Levi Sumagaysay wrote Sunday for the Bay Area News Group, “while it’s true that Google publicly champions the hiring of women and minorities to diversify its workforce, which like many others in the corporate world continues to be largely white and male, the tech giant was actually accused by the Department of Labor of routinely paying women less. The government is asking the company to provide detailed employee data, which Google is fighting. . . .”

Google reported in June that its global employee workforce was 69 percent men and 31 percent women. In the United States, its ethnic composition was 56 percent white, 35 percent Asian, 4 percent two or more races, 4 percent Hispanic and 2 percent black.

Kent Johnson Dies, Atlanta Visuals Editor

Kent Johnson, visuals editor of the Atlanta Journal-Constitution, died Saturday while on assignment for the newspaper, a spokeswoman confirmed on Monday. He was 57.

Details were sketchy, but spokeswoman Drue Miller said the death was not necessarily connected to the assignment. “We’re still waiting for the coroner to do his work,” she said.

Sandra Brown, senior visuals editor, said Johnson was covering the Bill Pickett Invitational Rodeo in Conyers, Ga., 24 miles east of Atlanta. Mike Siebert, deputy coroner in Rockdale County, which contains Conyers, said through a spokeswoman Tuesday that he would have no comment pending the results of an autopsy.

The Journal-Constitution did not immediately publish an obituary or news report of the death.

“I’ve never been in such a quiet newsroom before,” Miller said of Monday’s workplace.
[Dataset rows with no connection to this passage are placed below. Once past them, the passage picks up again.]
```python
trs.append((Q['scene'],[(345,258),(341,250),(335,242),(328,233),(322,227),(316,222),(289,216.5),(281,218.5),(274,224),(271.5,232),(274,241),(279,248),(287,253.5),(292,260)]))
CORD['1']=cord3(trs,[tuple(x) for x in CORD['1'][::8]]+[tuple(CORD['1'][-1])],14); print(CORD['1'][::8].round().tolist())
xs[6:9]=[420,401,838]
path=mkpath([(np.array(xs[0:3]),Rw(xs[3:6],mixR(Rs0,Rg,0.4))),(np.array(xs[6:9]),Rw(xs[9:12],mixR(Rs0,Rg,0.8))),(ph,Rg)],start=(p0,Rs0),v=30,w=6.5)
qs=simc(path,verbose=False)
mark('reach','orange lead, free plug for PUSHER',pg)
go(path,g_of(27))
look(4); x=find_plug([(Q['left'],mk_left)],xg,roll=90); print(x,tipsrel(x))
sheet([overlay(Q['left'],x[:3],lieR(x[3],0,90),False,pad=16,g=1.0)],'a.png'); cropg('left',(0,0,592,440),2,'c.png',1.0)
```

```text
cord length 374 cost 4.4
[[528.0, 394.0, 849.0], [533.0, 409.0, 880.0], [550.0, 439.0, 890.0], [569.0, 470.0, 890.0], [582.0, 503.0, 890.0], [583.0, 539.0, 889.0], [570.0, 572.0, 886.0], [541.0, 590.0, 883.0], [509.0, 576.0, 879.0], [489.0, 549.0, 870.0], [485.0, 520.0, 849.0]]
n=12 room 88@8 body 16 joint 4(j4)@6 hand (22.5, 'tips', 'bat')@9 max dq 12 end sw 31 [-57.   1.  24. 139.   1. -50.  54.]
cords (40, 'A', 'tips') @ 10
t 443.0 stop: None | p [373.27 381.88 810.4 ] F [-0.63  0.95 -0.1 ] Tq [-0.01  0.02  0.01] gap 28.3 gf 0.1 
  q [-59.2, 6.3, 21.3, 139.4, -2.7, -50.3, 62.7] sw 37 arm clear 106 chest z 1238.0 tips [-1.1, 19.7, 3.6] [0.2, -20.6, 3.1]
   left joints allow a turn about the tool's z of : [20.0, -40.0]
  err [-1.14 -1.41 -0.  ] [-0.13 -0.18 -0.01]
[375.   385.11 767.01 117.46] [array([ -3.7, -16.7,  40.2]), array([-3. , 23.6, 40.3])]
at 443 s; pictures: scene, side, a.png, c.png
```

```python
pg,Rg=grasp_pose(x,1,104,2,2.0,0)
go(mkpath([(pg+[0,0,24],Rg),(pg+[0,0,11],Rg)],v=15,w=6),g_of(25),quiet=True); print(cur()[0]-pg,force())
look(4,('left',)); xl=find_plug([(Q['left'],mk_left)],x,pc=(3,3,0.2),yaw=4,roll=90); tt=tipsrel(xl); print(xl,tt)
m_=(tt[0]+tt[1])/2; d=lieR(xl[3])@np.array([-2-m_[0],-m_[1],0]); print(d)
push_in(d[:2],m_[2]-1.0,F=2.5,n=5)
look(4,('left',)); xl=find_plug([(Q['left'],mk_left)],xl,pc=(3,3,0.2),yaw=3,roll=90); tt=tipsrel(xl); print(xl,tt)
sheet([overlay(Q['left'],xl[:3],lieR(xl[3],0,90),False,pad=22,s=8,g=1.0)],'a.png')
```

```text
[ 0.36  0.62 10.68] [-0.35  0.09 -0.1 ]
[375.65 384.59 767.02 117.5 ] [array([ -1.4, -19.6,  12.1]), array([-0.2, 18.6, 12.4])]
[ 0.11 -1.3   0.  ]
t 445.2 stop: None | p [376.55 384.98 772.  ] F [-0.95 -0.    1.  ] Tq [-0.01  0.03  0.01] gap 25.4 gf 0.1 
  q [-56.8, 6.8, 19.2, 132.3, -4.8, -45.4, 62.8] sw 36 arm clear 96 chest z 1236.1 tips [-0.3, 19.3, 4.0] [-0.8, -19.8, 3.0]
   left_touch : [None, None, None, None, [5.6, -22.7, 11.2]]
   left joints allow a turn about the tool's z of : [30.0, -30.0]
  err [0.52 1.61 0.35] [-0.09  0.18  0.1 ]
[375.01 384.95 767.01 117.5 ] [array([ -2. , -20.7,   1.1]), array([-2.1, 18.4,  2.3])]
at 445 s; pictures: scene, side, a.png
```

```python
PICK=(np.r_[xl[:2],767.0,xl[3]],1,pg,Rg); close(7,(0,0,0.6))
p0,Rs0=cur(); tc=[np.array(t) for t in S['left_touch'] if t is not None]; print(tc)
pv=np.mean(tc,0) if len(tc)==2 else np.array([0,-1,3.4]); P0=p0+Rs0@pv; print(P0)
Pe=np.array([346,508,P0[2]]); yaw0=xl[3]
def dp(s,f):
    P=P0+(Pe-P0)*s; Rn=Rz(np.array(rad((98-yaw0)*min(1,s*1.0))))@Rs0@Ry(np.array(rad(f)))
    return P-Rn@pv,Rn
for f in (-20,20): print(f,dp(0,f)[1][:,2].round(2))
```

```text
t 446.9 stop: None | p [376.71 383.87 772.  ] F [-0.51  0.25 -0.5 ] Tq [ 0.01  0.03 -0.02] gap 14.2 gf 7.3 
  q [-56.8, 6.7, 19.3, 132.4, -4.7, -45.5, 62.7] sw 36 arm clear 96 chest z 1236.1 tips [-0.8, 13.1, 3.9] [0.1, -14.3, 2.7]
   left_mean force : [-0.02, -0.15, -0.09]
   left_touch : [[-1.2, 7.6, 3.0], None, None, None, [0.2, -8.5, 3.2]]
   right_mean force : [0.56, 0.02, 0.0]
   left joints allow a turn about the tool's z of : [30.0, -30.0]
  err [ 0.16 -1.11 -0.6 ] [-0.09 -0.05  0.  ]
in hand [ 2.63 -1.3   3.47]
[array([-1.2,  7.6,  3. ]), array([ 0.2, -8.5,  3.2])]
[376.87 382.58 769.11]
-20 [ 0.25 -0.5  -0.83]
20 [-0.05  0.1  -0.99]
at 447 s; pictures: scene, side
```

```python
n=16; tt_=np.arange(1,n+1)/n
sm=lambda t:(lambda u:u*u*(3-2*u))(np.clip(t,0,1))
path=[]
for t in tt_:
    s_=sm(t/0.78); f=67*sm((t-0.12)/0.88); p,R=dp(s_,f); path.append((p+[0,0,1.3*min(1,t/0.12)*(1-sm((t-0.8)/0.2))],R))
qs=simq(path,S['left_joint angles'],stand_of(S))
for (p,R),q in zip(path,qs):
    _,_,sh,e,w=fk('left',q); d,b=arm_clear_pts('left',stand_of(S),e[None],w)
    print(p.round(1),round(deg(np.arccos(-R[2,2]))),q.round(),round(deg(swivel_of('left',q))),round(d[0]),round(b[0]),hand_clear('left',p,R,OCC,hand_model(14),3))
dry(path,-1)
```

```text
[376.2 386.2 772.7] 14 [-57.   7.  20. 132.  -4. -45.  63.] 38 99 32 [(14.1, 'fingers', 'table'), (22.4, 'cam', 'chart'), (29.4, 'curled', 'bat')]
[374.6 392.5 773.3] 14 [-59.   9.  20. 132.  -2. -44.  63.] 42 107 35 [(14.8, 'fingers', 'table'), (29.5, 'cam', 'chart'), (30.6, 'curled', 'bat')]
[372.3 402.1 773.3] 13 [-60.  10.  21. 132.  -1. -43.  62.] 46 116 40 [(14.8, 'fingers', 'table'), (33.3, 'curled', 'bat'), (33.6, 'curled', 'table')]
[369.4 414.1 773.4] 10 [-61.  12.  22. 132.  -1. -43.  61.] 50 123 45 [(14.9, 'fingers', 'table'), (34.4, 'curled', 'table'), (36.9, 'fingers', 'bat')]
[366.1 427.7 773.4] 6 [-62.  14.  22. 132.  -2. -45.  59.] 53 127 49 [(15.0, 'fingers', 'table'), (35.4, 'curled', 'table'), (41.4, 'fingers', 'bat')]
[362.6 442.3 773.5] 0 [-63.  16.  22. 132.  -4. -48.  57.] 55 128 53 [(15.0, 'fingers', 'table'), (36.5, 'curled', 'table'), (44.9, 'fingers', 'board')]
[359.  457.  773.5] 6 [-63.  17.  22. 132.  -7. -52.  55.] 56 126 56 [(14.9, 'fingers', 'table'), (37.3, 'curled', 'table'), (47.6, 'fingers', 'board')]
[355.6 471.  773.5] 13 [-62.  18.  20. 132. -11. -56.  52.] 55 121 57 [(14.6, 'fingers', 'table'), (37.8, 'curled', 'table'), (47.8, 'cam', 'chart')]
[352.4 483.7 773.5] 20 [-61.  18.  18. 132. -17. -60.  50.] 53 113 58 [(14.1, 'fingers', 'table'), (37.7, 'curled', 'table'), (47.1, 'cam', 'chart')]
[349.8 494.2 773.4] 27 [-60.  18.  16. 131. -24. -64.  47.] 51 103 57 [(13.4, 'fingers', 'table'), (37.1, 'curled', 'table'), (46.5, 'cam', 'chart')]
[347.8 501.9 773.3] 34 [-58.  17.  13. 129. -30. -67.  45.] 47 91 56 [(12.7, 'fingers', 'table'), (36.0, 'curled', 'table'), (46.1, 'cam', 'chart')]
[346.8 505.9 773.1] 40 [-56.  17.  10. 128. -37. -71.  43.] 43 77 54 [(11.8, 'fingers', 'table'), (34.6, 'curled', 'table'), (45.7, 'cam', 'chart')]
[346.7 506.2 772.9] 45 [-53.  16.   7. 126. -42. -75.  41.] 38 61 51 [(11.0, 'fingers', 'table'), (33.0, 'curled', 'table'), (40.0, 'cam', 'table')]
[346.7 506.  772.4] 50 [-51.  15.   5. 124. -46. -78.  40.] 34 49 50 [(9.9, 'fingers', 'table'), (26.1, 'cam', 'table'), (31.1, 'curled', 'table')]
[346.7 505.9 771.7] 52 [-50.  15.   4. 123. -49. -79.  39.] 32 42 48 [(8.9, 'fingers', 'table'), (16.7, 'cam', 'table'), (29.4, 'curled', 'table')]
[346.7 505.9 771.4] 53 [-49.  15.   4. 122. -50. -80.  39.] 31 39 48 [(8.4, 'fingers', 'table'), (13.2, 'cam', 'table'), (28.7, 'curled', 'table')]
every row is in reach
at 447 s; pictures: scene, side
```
According to his LinkedIn profile, Johnson attended Walter Panas High School in Cortlandt Manor, N.Y., from 1973 to 1977, and Oklahoma State University from 1977 to 1982.

He was photo editor at the Clarion-Ledger in Jackson, Miss., from 1993 to 1995 and photo editor at the Charlotte Observer from 1995 to 1998 before joining the Atlanta Journal-Constitution in August 1998.

Friends and colleagues took to social media. “I’m still coming to grips with devastating news of the death last night of former AJC colleague Kent Johnson,” Akili-Casundria Ramsess, executive director of the National Press Photographers Association, wrote Sunday on Facebook. “One of the sweetest souls you could ever meet. A great friend, a dedicated family man, and a passionate advocate for photojournalism and photographers as a photo editor.

“His humor and compassion were unfailing. When I first returned to Atlanta and was getting my freelance business off the ground, he was the first to re-open the door for an opportunity to work again. My heartfelt prayers to his beloved wife Leslie and children. One of the things I . . . admired most was his love and commitment to them. . . .”

J. Scott Trubey, an economic development reporter at the AJC, tweeted, “. . . Kent was a pro whose influence can’t be overstated.”

[Update: The family announced Tuesday that services would be held at Donald Trimble Mortuary, 1876 Second Ave., Decatur, GA 30032. Public viewing Friday, Aug. 11, 12 p.m. to 10 p.m.; celebration of life service, Saturday, Aug. 12, 11 a.m. Burial, Melwood Cemetery, 5170 E. Ponce de Leon Ave., Stone Mountain, Ga. 30083. Repast to follow at Bethel, next to Donald Trimble Mortuary.]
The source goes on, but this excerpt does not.